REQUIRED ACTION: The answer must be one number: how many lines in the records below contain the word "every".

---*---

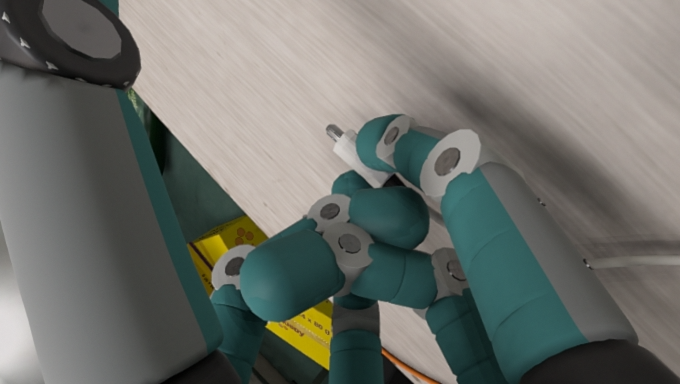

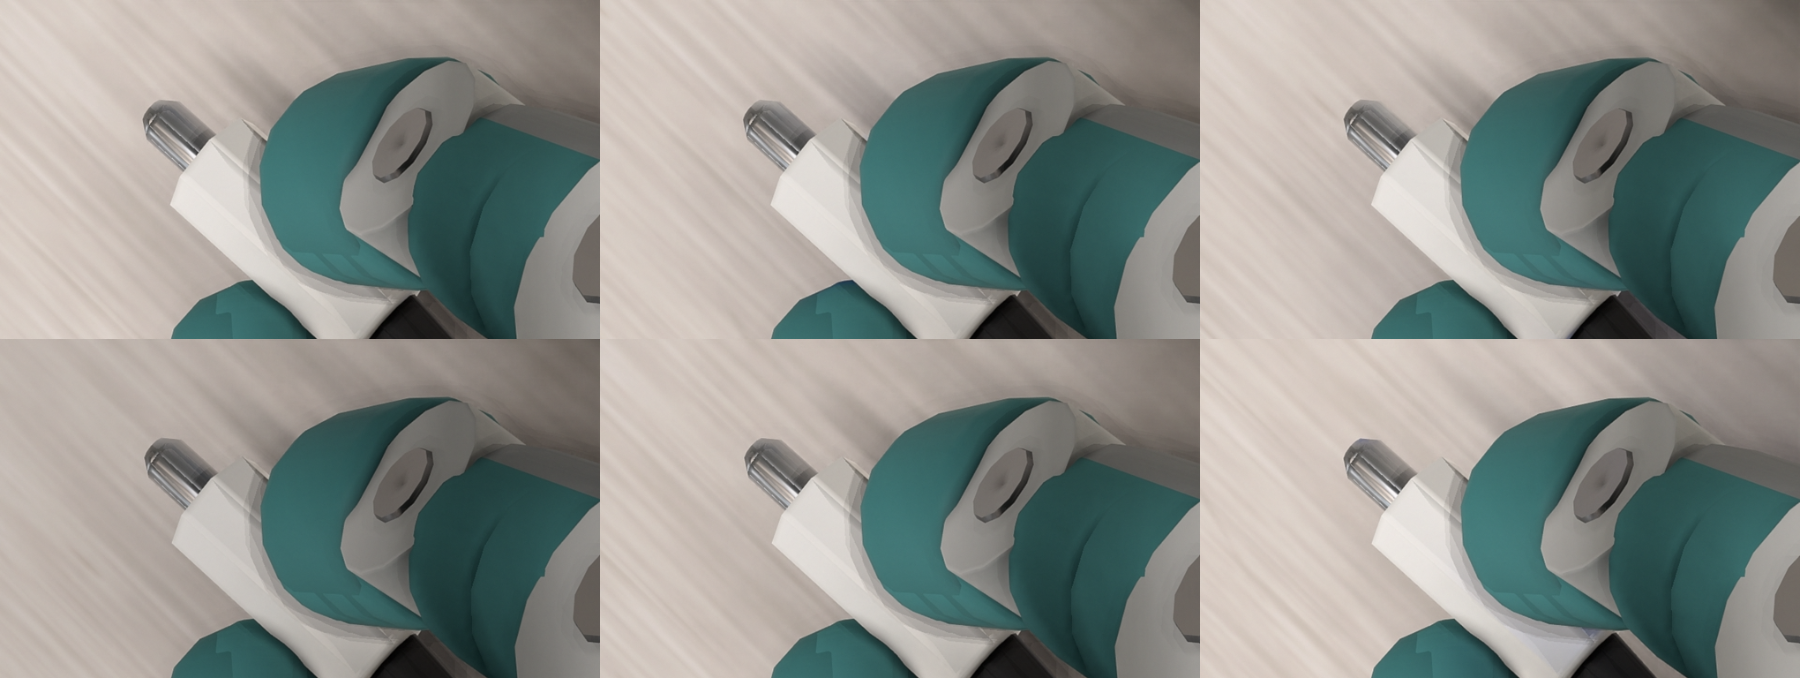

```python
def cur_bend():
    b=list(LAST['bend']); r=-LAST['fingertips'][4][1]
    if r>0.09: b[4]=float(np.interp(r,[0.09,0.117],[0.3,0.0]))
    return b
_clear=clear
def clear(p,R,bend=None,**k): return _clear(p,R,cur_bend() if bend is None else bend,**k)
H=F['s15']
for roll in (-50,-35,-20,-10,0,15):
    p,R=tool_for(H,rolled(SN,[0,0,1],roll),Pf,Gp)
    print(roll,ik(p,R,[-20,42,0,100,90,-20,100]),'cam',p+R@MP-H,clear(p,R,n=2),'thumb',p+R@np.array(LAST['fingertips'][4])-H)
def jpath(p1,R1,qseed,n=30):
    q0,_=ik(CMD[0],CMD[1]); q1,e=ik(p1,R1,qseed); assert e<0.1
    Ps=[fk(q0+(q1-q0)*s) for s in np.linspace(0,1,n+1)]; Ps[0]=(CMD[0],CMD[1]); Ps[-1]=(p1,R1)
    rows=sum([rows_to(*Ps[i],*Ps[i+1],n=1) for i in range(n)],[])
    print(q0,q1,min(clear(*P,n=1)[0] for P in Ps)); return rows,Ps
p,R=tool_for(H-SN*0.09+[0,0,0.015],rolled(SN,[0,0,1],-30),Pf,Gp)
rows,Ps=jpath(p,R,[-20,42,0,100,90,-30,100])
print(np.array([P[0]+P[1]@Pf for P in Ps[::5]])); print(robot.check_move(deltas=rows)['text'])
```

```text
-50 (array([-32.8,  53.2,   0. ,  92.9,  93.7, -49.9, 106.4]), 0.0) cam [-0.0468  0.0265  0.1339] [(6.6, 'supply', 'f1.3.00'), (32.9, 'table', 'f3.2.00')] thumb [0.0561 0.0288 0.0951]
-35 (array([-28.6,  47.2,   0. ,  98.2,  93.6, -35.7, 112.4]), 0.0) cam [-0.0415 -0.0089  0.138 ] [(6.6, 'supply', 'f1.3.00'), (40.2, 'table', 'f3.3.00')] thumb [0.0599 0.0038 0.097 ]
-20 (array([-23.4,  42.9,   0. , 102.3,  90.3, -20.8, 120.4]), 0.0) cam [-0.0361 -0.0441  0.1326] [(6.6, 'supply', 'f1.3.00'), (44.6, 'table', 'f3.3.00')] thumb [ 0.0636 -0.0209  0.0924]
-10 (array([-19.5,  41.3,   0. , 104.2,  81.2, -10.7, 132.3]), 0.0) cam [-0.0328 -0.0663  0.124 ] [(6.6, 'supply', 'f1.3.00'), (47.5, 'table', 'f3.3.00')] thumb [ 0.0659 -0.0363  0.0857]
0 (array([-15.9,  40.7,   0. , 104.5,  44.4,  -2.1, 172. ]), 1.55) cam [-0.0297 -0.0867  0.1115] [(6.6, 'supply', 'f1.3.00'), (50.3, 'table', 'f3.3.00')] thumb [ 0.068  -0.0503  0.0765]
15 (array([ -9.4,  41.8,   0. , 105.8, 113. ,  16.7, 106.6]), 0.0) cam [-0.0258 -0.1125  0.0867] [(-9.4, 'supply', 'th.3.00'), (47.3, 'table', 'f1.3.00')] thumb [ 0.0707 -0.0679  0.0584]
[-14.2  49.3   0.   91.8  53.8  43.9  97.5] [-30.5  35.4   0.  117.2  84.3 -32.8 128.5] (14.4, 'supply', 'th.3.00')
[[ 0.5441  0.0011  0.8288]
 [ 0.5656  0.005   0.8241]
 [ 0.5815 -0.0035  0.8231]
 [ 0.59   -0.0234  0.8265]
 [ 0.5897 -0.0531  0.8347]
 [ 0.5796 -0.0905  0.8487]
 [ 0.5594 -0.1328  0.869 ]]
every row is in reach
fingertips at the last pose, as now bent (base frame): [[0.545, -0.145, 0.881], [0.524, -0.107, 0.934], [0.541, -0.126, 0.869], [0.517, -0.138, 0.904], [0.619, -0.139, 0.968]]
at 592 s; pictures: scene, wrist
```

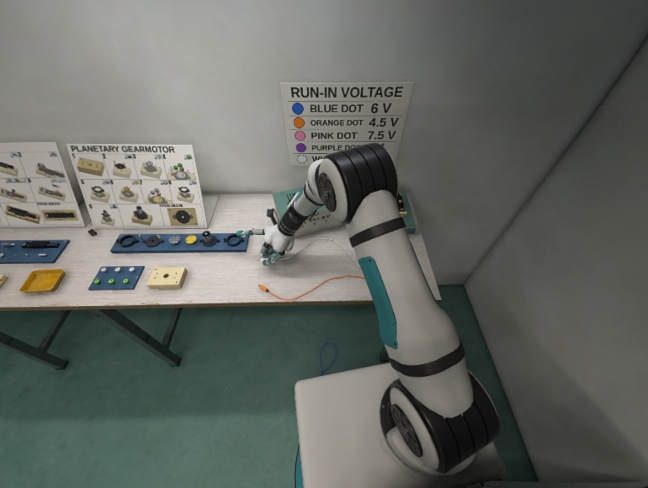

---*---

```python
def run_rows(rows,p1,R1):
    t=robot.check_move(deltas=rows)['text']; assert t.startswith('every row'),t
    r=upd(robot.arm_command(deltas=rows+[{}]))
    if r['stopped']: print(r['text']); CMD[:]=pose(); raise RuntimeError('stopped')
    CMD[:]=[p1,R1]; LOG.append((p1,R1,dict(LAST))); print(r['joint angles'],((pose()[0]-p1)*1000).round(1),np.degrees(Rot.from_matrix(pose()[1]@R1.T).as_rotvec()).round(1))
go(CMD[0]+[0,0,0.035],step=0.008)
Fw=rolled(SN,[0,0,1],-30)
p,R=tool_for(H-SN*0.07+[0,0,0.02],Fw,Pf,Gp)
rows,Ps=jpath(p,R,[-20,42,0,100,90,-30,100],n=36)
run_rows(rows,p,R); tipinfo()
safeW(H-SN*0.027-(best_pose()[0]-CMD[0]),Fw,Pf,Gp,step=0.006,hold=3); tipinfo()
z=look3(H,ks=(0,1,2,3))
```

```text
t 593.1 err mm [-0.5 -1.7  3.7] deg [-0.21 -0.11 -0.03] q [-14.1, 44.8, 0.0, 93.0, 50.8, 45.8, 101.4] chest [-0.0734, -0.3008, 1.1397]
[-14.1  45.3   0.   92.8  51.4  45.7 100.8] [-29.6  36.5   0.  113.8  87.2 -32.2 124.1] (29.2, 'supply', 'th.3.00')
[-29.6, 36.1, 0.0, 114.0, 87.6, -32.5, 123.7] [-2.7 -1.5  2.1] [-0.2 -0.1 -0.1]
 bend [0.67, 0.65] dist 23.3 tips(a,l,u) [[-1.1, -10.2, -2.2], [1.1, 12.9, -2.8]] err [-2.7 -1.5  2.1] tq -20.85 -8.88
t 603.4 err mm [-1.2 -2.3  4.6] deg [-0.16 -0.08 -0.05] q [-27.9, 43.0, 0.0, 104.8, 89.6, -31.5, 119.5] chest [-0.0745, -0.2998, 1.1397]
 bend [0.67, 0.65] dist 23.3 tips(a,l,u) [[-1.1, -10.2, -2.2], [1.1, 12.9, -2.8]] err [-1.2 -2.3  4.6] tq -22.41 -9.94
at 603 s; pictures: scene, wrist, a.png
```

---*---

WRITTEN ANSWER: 2